In effetti, il successo della Bolivia indica la strada per gli altri paesi – vale a dire, Argentina, Colombia e Perù – dove gli usi tradizionali della foglia di coca sono consentiti e le cui leggi nazionali sono in contrasto con le convenzioni. L’Organizzazione Mondiale della Sanità (OMS) dovrebbe procedere anche ad una revisione della classificazione, togliendo la foglia di coca dalla Tabella I della Convenzione unica ( dove oggi si trova insieme a sostanze come cocaina ed eroina).
Il dibattito sulla politica sulle droghe sta finalmente cambiando, in particolare in America Latina, e un passo avanti per quanto riguarda la regolamentazione della cannabis è in corso in Uruguay e in due stati degli Stati Uniti, Colorado e Washington. In un futuro non troppo lontano, questi cambiamenti richiederanno che altri paesi si pongano il problema di conciliare i loro obblighi derivanti dai trattati con la legislazione nazionale.
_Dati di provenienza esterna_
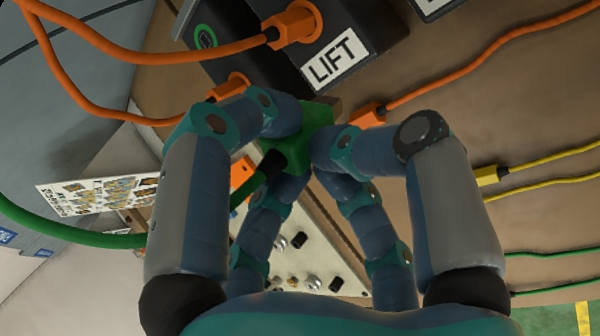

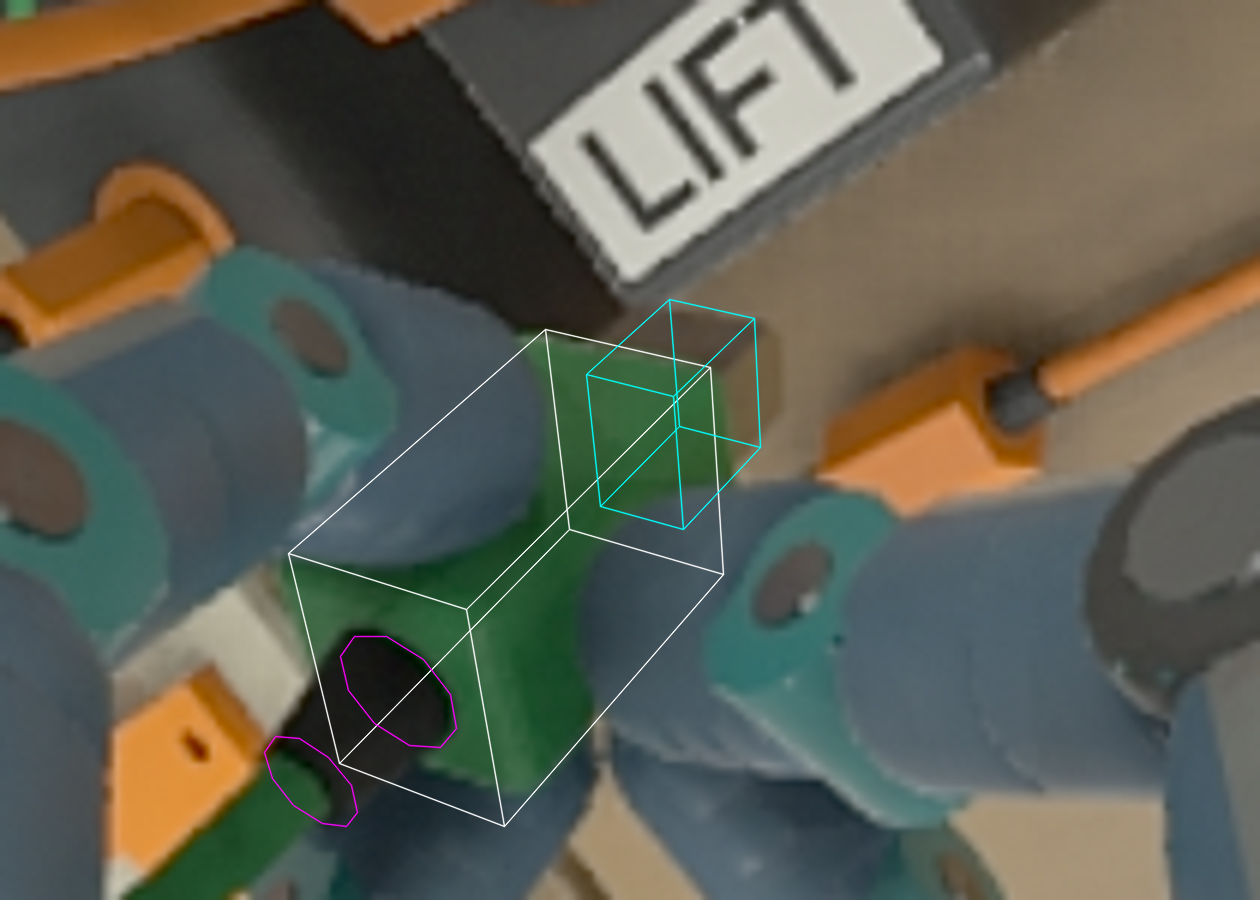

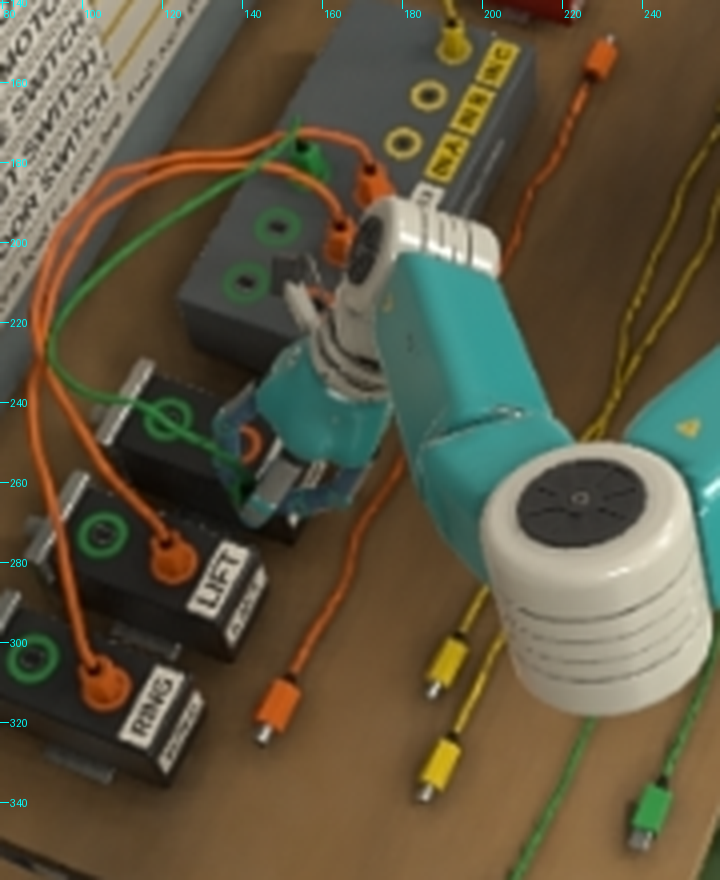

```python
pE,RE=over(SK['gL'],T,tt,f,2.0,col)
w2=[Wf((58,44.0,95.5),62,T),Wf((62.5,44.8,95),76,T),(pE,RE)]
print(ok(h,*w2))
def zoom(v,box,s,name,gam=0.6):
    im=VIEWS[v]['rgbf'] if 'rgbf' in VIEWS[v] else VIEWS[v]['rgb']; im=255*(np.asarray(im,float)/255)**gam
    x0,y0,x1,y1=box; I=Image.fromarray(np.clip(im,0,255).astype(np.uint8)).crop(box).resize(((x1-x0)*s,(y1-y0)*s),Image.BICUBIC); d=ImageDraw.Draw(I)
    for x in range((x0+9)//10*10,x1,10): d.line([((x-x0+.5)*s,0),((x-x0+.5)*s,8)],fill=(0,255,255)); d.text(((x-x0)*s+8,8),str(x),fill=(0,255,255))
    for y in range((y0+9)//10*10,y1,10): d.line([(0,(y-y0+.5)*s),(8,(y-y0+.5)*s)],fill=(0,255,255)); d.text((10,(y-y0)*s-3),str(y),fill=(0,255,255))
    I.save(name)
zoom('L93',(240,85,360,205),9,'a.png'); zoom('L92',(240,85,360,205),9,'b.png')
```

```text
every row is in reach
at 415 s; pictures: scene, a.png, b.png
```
E’ venuto il tempo per le convenzioni sulla droga di evolversi, in modo da essere in grado di affrontale le sfide di questo secolo.
“Coloro che cercano disperatamente di salvaguardare il sistema mondiale di controllo delle droghe, rendendolo immune a qualsiasi tipo di modernizzazione stanno combattendo una battaglia persa”: è il parere di John Walsh, direttore del programma di droga WOLA. “Lungi dal minacciare il sistema, la Bolivia ha dato al mondo un esempio promettente: è possibile correggere gli errori storici e adattare i vecchi dogmi alle nuove realtà di oggi.”